FBI intel analyst tells Durham agency offered Steele $1M to corroborate dossier

Revelation emerged Tuesday in federal trial of Russian information analyst Igor Danchenko, who is charged with lying to the FBI.

An FBI analyst told Special Counsel John Durham on Tuesday in federal court that the agency offered former British spy Christopher Steele "up to $1 million" to corroborate evidence in his now-discredited dossier that was central to a federal investigation into possible collusion between Russia and the 2016 Trump presidential campaign.

The revelation appears to show the FBI, according to the testimony from intelligence analyst Brian Auten, had insufficient solid evidence for the FISA warrant for Trump campaign adviser Carter Page in its investigation and used uncorroborated information to move forward with the probe. 

Auten said that Steele never got the money because he wasn't able to prove the allegations.

Durham asked Auten, "On October 21, 2016 (the date of the Carter Page FISA application) did you have any information to corroborate that information?"  

"No," Auten replied. 

The FBI analyst also said that the bureau contacted other intelligence agencies regarding the specific allegations in the dossier, but none were able to corroborate them.

Auten is the first of seven witnesses being called in the trial, which is expected to last two weeks. 

Developing ... 

Opening arguments began Tuesday in the trial of Russian information analyst Igor Danchenko. Federal prosecutors are alleging the defendant fabricated and concealed sources in talking to the FBI about the Trump campaign-Russia collusion matters.   
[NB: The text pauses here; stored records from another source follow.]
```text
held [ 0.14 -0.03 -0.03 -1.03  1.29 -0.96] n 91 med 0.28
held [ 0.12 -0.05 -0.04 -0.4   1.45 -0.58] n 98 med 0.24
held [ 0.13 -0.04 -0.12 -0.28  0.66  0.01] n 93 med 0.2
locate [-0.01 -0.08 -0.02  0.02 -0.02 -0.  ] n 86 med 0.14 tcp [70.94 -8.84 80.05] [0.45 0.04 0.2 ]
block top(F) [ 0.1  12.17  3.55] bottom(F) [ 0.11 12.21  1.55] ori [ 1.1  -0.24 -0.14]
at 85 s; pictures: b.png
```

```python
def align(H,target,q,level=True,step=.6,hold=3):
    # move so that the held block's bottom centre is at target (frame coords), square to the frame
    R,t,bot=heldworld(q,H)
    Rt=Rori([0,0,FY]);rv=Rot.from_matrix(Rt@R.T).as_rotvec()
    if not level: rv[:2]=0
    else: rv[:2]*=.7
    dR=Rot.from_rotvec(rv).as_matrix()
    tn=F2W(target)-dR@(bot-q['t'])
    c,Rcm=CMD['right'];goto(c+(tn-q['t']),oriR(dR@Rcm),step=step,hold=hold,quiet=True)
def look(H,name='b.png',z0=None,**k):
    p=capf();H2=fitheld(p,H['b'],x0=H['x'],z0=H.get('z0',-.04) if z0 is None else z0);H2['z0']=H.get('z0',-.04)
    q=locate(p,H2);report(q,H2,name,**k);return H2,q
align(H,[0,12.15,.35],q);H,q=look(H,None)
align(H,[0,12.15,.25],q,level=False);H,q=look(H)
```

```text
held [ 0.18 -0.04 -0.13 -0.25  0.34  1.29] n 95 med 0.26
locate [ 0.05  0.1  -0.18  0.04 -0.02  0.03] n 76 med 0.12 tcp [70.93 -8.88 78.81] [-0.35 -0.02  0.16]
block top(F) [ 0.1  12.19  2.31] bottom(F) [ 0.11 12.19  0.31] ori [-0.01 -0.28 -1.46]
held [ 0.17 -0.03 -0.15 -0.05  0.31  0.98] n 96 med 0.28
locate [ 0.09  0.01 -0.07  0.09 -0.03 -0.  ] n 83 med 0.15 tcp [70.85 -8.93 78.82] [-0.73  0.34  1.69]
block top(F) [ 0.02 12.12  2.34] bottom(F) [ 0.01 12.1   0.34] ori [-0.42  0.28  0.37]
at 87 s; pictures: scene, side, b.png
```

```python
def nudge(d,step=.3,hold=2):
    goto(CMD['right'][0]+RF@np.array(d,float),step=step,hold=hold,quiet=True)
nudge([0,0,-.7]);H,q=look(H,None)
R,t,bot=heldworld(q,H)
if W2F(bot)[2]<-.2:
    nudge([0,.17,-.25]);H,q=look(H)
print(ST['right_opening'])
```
Danchenko, who supplied information to the now-discredited Steele dossier, is on trial for allegedly lying to the FBI.

Prosecutors laid out five counts against Danchencko, with the first focusing on whether he talked to Democrat operative Charles Dolan about the dossier, which sought to smear and discredit Trump amid his 2016 presidential bid. 

The defense team in its opening arguments disputed the prosecution's account regarding the nature and matter of the conversations. 

The sides on Tuesday also disputed the facts about an alleged call Danchenko suggested he received from a Belarusian-born businessman named Sergei Millian, who at the time was serving as president of the Russian-American Chamber of Commerce, and whether information in the dossier was indeed from Millian.

"Danchenko never received such a phone call or such information from any person he believed to be" Millian, according to the indictment. "Rather, Danchenko fabricated these facts regarding" Millian.

The indictment also claims Danchenko "never spoke to" Millian at all, which would support Millian's longstanding contention that he was not the source of any material in the dossier, according to ABC News.

The prosecution, led by prosecutor Mike Keilty, again argued that no such call was made, or at least no record of such a call exists.

The defense team said the call was made on an untraceable phone app. 

Prosecutors also argued that Danchenko fabricating and concealing a source — or sources — is material because it gave false leads to the FBI in its effort to secure a FISA warrant to surveil at least one person believed to be connected to the collusion theory that Russia helped Trump win in 2016.

The trial is being held in the U.S. District Court for the Eastern District of Virginia, Alexandria Division. 

This is the second trial stemming from Special Counsel John Durham's probe into the origins of the Trump-Russia collusion investigation. 

In the first trial, in May, former Hillary Clinton campaign lawyer Michael Sussmann was found not guilty of lying to the FBI by a jury in Washington, D.C.

Durham on Tuesday was a more active participant than in the Sussmann trial, sitting with his defense team and talking to the judge when the jurors were out of the courtroom about evidence and the way it was presented to them.

Proceedings began with the selection of the jury — 12 members and four alternates. At the start of proceedings, court officials said seven witnesses are set to be called in the trial, which is expected to last about a week.

Presiding over the trial will be Senior District Court Judge Anthony Trenga, appointed to the court by President George W. Bush.

Supreme Court Chief Justice John Roberts also appointed him as a judge on the Foreign Intelligence Surveillance, or FISA, court. 

Danchenko has pleaded not guilty to the charges. 

He allegedly lied to the FBI about his sources for the information he gave to former British spy Christopher Steele for the dossier. Danchenko was also a confidential source for the FBI from March 2017 to October 2020. 

In Durham's investigation, prior to Sussmann's trial, former FBI lawyer Kevin Clinesmith pleaded guilty to falsifying a surveillance document during the Trump-Russia collusion investigation and received a sentence of 12 months of probation and 400 hours of community service.